Las tensiones en el Golfo han aumentado en los últimos meses, con enfrentamientos cada vez más intensos entre Estados Unidos e Irán, reavivadas por la retirada de Washington del acuerdo sobre el programa nuclear iraní y el restablecimiento de las sanciones contra Teherán.

 

El 5 de mayo de 2019, un mes después de haber incluido en su lista negra de "organizaciones terroristas extranjeras" a los Guardianes de la Revolución -ejército ideológico iraní, y a la fuerza Qods, encargada de las operaciones exteriores de los Guardianes-, Estados Unidos anunció el despliegue de un portaaviones y de bombarderos en Oriente Medio.

 

En las semanas siguientes, Washington reforzó su presencia militar en la región.

 

Un año después de la retirada unilateral de Estados Unidos del acuerdo sobre el programa nuclear iraní, el presidente estadounidense Donald Trump impuso nuevas sanciones contra diferentes sectores económicos iraníes.

 

El 8 de mayo, Irán anunció que dejaba de limitar sus reservas de agua pesada y de uranio enriquecido, medidas a las se comprometió en el acuerdo internacional de 2015. Hasta ese momento, Irán había respetado sus compromisos, según el Organismo Internacional de Energía Atómica (OIEA).

 

El 1 de julio, Teherán anunció que había superado el límite impuesto a sus reservas de uranio poco enriquecido. El 8, anunció que producía uranio al menos a un 4,5%, un nivel prohibido.

 

Cuatro navíos, tres de ellos petroleros, fueron el blanco el 12 de mayo de "actos de sabotaje" en las aguas territoriales emiratíes. Washington y Riad incriminaron a Irán, que lo desmintió.

 

Teherán, que amenazó varias veces con cerrar el estrecho de Ormuz, por donde transita un tercio del crudo mundial, consideró estos actos "alarmantes".

 

El 13 de junio, dos petroleros, uno de ellos japonés, fueron atacados en el mar de Omán.
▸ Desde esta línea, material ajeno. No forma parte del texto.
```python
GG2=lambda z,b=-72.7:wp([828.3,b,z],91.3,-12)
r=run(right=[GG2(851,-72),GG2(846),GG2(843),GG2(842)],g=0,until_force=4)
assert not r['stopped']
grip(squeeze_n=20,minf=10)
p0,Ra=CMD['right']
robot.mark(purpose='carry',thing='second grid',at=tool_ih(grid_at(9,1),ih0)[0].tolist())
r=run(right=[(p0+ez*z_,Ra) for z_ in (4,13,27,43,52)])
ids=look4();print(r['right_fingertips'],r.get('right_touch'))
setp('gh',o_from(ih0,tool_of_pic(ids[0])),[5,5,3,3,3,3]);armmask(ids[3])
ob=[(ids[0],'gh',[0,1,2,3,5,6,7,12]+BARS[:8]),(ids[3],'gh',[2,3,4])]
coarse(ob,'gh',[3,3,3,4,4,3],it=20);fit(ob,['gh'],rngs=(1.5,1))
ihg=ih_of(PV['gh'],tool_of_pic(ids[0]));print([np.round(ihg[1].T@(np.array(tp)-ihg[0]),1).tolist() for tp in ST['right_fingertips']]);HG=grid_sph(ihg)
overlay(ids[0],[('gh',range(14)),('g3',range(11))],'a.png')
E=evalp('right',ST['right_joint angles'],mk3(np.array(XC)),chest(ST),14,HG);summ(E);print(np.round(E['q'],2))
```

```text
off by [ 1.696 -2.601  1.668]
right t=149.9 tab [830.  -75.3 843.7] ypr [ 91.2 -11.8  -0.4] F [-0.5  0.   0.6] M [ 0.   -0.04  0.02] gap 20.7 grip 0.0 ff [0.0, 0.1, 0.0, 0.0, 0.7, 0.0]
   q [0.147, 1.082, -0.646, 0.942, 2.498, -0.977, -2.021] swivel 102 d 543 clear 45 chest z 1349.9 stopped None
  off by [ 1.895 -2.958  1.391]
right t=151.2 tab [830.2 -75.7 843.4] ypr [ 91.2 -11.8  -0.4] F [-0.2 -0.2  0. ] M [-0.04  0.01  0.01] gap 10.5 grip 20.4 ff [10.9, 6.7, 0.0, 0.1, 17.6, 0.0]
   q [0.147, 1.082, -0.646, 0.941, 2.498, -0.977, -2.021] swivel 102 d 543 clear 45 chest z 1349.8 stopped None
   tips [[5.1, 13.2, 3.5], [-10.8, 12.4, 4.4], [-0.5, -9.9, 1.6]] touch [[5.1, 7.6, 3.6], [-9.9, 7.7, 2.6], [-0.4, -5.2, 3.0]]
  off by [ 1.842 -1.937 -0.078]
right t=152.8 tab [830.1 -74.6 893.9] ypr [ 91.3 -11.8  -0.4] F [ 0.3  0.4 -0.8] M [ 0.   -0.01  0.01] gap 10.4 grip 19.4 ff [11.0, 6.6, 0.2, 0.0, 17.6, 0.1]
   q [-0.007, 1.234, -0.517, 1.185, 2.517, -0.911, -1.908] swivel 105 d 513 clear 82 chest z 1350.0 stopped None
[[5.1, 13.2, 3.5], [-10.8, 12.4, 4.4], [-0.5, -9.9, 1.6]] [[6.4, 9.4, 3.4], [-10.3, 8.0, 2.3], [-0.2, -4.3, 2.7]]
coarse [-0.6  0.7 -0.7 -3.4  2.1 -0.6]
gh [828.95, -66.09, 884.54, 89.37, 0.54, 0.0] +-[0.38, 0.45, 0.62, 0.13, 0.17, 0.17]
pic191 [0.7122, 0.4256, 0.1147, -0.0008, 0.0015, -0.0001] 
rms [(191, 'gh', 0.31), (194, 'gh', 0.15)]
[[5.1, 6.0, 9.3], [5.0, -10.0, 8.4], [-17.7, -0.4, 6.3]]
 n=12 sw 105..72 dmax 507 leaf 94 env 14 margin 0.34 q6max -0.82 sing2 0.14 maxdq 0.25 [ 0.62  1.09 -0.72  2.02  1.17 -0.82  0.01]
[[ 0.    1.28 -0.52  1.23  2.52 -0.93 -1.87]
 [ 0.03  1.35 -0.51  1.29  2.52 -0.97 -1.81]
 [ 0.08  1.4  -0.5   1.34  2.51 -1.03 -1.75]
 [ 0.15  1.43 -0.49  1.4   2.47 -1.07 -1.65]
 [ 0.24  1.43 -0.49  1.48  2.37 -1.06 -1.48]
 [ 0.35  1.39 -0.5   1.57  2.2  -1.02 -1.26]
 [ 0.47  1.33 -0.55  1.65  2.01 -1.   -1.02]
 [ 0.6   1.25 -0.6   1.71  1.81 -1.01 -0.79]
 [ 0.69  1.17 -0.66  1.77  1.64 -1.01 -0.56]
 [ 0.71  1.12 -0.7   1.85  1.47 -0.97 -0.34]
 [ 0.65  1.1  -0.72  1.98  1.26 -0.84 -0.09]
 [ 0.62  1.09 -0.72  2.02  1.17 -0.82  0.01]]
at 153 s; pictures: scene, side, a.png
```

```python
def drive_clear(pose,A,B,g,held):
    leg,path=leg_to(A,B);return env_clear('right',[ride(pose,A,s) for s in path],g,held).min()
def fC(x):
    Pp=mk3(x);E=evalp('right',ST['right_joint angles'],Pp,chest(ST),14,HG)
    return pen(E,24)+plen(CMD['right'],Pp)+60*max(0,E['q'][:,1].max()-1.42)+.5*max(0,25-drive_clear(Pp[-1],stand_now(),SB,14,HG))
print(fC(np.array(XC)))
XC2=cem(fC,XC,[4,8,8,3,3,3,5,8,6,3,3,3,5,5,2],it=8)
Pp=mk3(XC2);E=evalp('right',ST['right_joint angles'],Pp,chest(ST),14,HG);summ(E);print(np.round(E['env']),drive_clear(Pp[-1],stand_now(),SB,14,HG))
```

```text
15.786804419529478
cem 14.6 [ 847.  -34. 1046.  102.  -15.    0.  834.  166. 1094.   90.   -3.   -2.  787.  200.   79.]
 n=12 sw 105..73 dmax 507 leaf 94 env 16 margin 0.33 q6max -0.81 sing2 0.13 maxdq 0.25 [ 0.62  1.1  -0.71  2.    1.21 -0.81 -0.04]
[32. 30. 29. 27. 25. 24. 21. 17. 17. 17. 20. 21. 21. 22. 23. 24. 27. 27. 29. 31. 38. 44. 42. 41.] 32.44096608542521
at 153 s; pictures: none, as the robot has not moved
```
Washington, Londres y Riad acusaron a Irán, que lo desmintió.

 

El 20 de junio, los Guardianes de la Revolución anunciaron haber abatido un dron estadounidense que había "violado el espacio aéreo iraní". Washington afirma que el aparto se encontraba en el espacio aéreo internacional.

 

Donald Trump declaró que había anulado en el último minuto ataques contra Irán para evitar un alto balance de pérdidas humanas.

 

El 10 de julio, la marina militar iraní intentó, según Reino Unido, "impedir el paso" de un petrolero británico en el estrecho de Ormuz. Los Guardianes de la Revolución negaron cualquier "confrontación" con navíos extranjeros.

 

El incidente se produjo después de que el presidente iraní, Hasan Rohani, advirtiera a Reino Unido de "consecuencias" por haber capturado a un petrolero iraní el 4 de julio en Gibraltar.

 

El 18 de julio, los Guardianes de la Revolución anunciaron que mantenían retenido a "un carguero extranjero", según ellos, sospechoso de "contrabando" de combustible en el Golfo. El buque- cisterna fue interceptado el 14 de julio "al sur de la isla [iraní] de Larak", en el estrecho de Ormuz.

 

El mismo día, Trump anunció que Estados Unidos abatió a un dron iraní en el estrecho de Ormuz porque se acercaba peligrosamente de un navío estadounidense.

 

Según el presidente estadounidense, que llamó a los otros países a "condenar a Irán" y a proteger sus propios buques, el dron se acercó a menos de 1.000 metros del navío USS Boxer, que emprendió "una acción defensiva".